Then on Saturday we went to see a show that my son had curated and exhibited in.  All the artists have mental health problems.  My husband is at ease at these events, talking to the people from Rethink who sponsored the event and knowing just the right thing to say about my son’s work.  I think the work is good and I say so.  I know he has worked hard and that he’s come a long way and I recognise his achievements.
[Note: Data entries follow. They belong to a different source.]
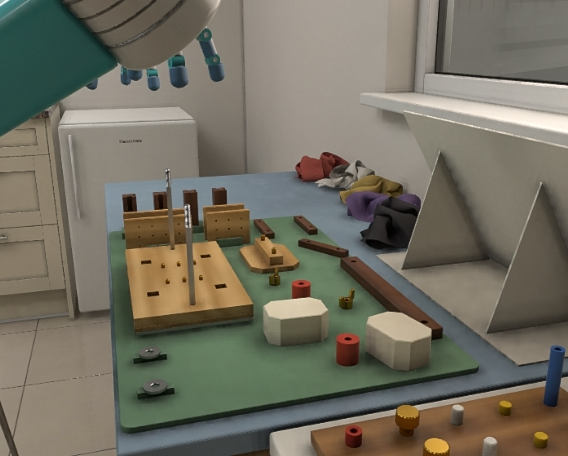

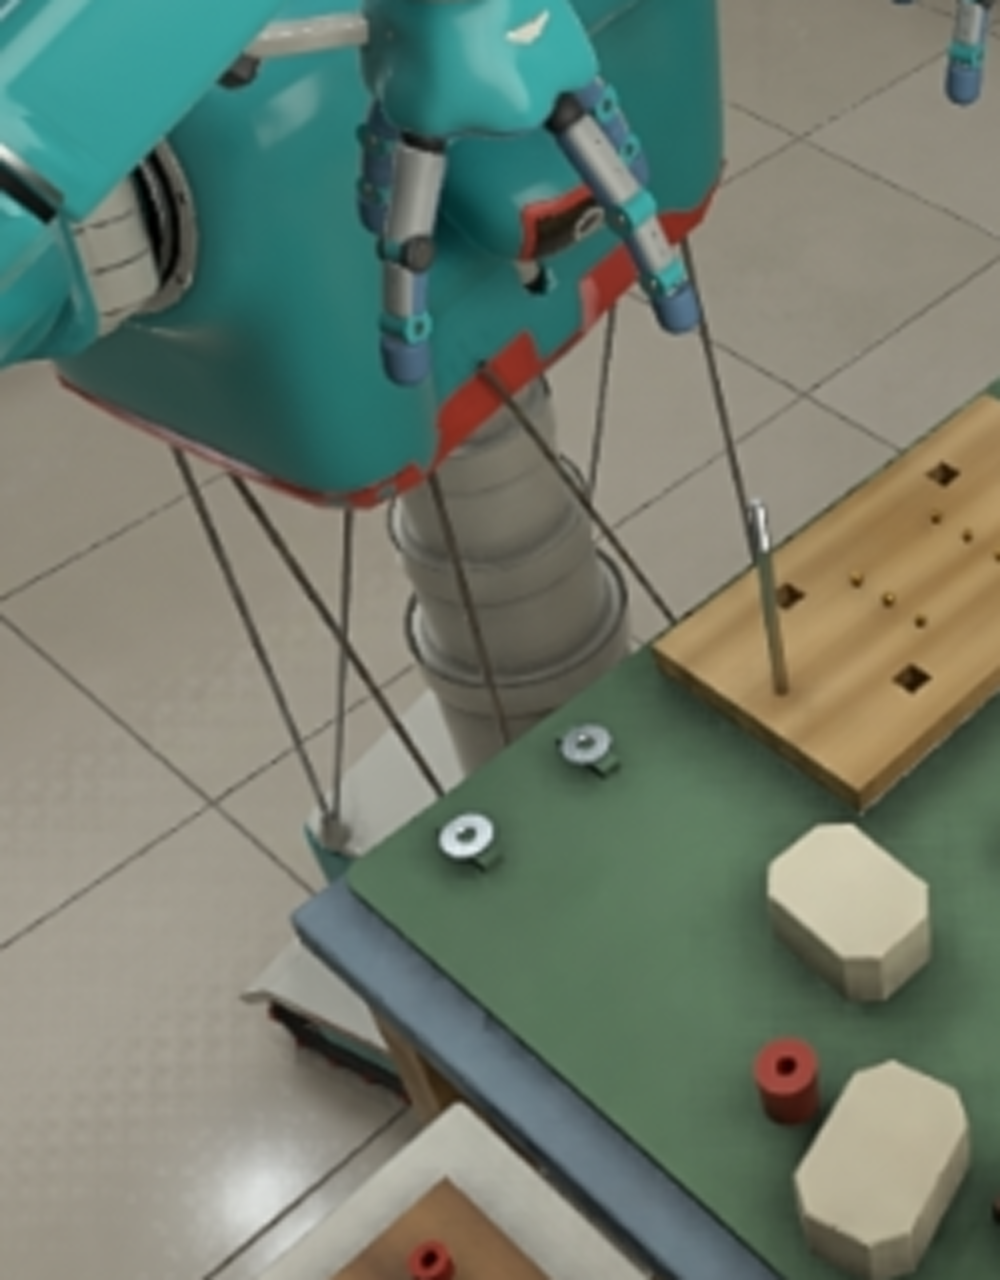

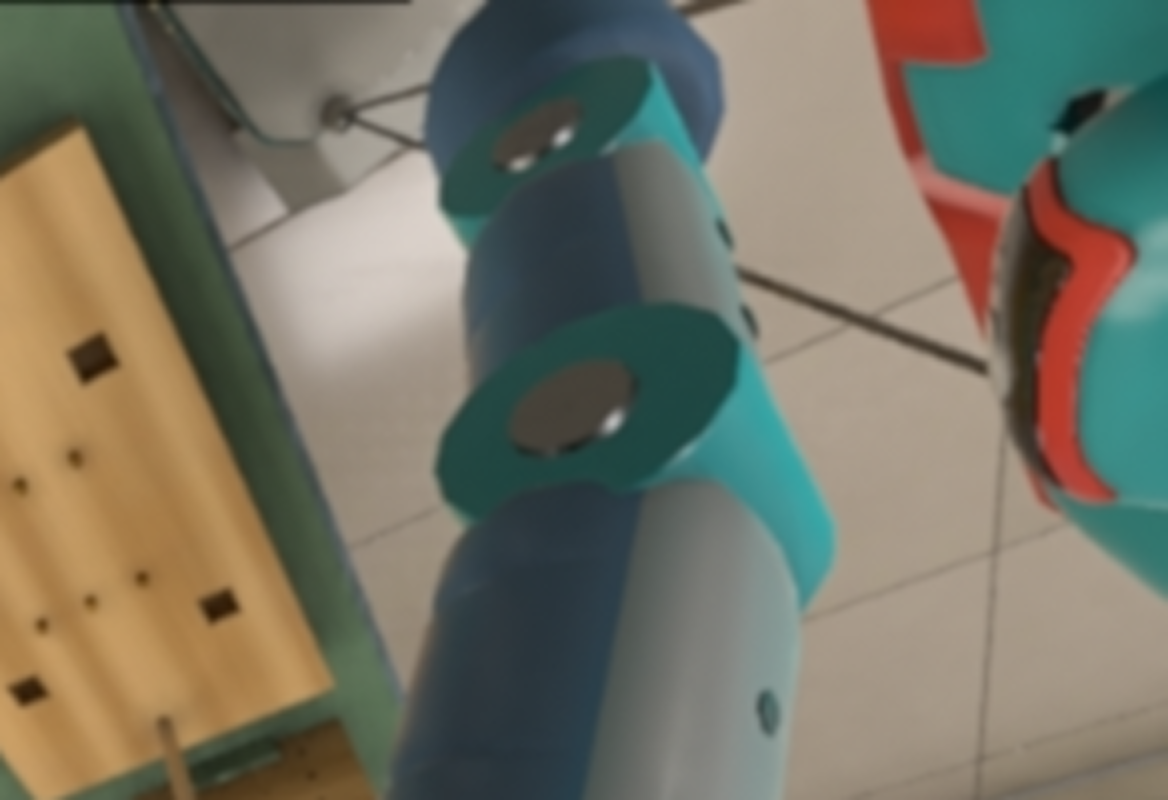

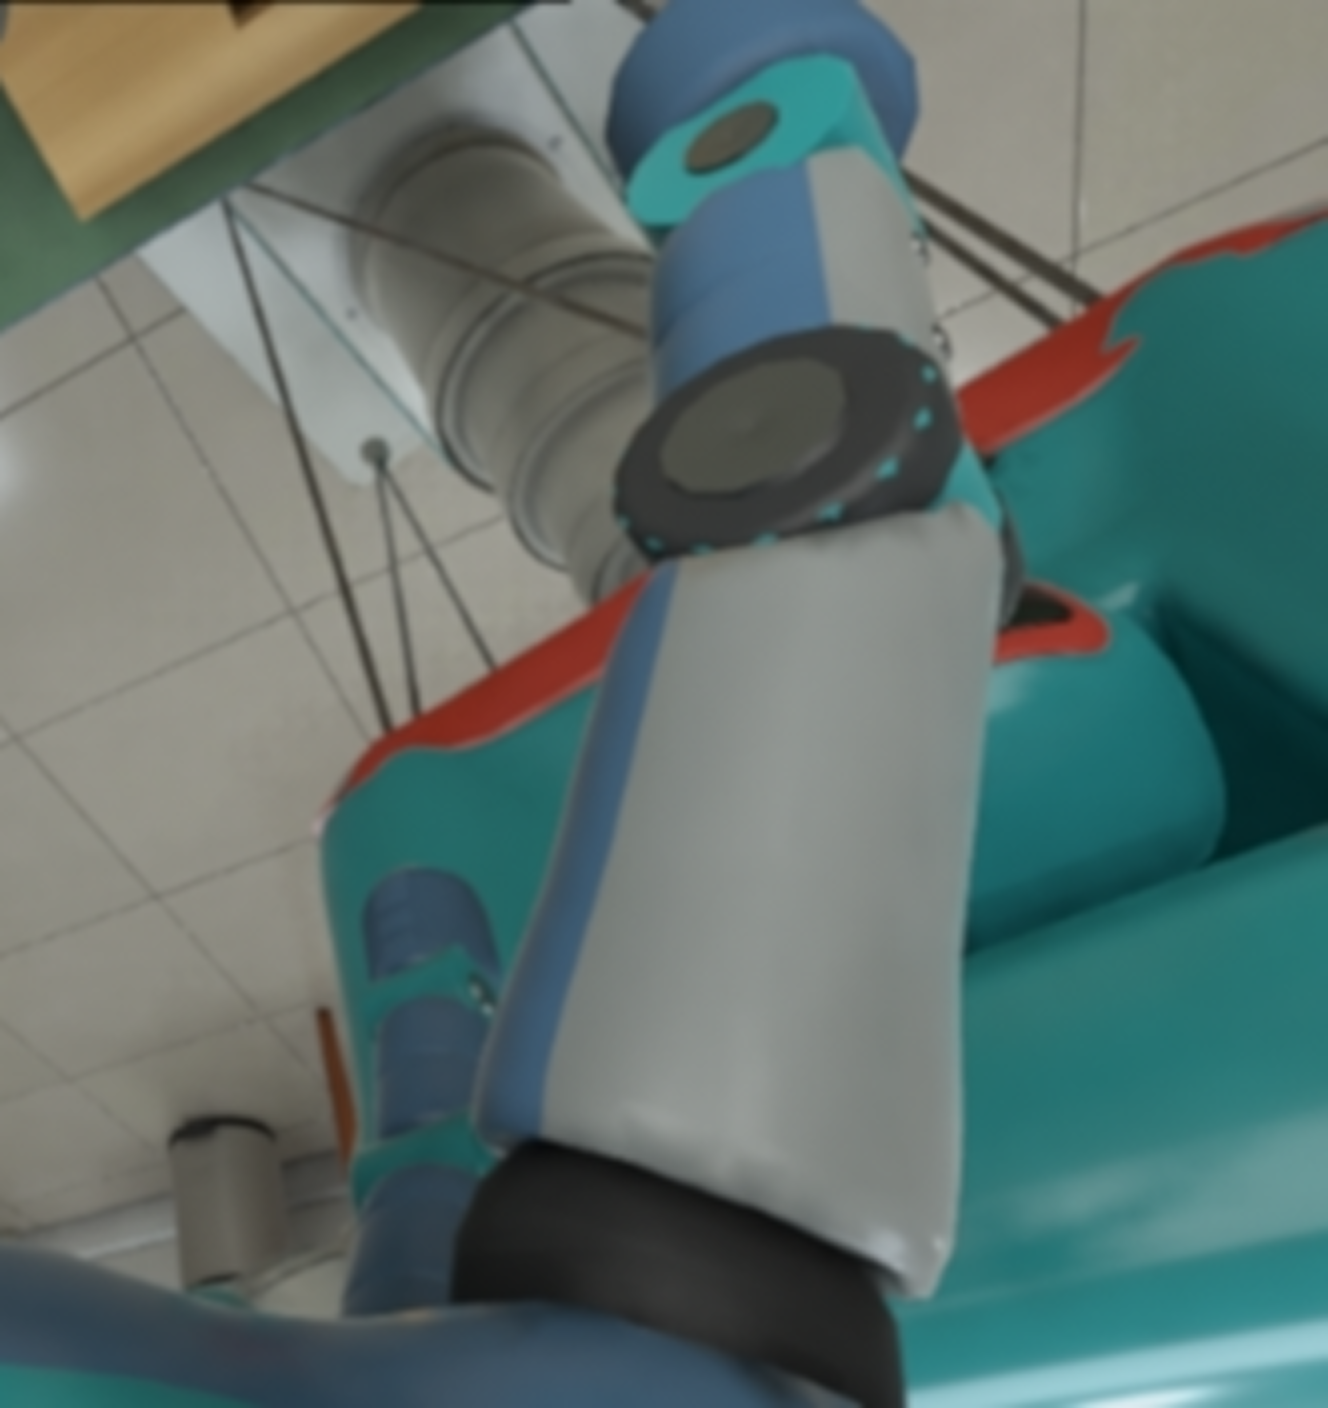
But I feel like I am expected to say more and that whatever I say isn’t enough.  I dislike the feeling of pressure on me, the fact that what I say is so weighted, so that my words seem to sound awkward.  I am not good at dealing with this stuff.  Why does it matter so much what I think, I’m just a human being, I don’t mean anything.   That’s not for you to say, you are his mother.  It’s for the child to come to that realisation themselves.  In the meantime, just be a parent, act the role, do what’s needed.  Sometimes you just have to give people what they need, and he just needs praise off his mum.  Why is it so hard to do that?  I noticed my mum was much less forthcoming than me; I was chatty, I gave out praise, even though I wasn’t as at ease as my husband.  On the way home we talked and talked until I worked out why I feel uncomfortable at these events.

The people from Rethink might judge me as a bad mother because my son has mental health problems.  He might even have spoken about the tumultuous teenage years and said critical things about me.  But mainly it’s this:

The whole event revolves around having mental health problems.  Everyone’s talking about it, it’s right there.  And there on the wall is a series of three of my son’s paintings.  Yes they are very good.  As my husband said you could see them in a gallery and you wouldn’t think they were out of place.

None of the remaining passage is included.